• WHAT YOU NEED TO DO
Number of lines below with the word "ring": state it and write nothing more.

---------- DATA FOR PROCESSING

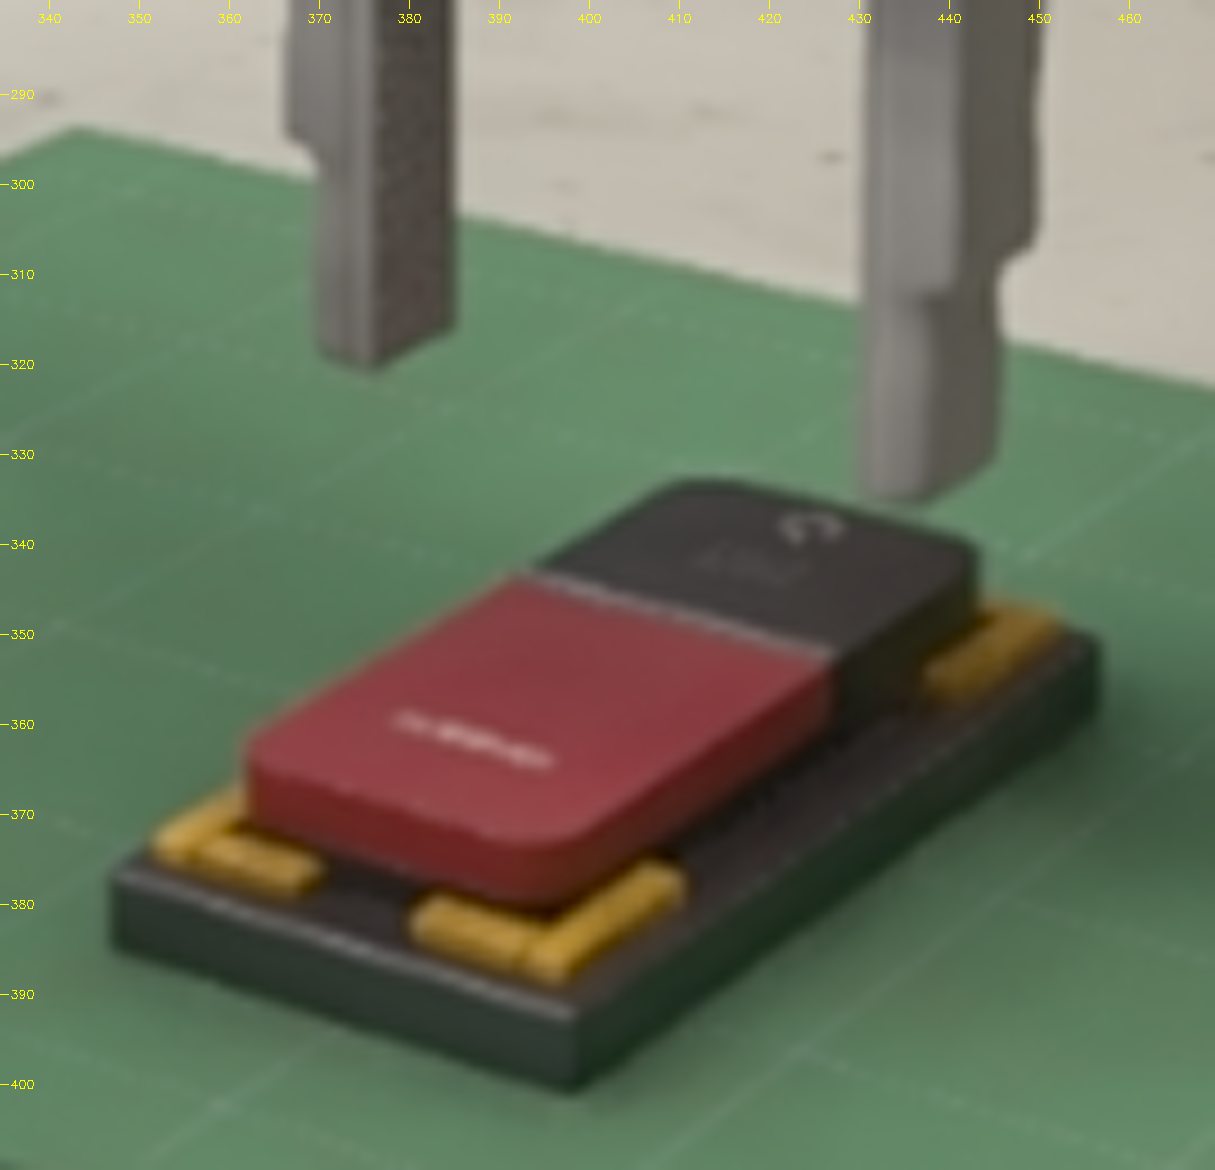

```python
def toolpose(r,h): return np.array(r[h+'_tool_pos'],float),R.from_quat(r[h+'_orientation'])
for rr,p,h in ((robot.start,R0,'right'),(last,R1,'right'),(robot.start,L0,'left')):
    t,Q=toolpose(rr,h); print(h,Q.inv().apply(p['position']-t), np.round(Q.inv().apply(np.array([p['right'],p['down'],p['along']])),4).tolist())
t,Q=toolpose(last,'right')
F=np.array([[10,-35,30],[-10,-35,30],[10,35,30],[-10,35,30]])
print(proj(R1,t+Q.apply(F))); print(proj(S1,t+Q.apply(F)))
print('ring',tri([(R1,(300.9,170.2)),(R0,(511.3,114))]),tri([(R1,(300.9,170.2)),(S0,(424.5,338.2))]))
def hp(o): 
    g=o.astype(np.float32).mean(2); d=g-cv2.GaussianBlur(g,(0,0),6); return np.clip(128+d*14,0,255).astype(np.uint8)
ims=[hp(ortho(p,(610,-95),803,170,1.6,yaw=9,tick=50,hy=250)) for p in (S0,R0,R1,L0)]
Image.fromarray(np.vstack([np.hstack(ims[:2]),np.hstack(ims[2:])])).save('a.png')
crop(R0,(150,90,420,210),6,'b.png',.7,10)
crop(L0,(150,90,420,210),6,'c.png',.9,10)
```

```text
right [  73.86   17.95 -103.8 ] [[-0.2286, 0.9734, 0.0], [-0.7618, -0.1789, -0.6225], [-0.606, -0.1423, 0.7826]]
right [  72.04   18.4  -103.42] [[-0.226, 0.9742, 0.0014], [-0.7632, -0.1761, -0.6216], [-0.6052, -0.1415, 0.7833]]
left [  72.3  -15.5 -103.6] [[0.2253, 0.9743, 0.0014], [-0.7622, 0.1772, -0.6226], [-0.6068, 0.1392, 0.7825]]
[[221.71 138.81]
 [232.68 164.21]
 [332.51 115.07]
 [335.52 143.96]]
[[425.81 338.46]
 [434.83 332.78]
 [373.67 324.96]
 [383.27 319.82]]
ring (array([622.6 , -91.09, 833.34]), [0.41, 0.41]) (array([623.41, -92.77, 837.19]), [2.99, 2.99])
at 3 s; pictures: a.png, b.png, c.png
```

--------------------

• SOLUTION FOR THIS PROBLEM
2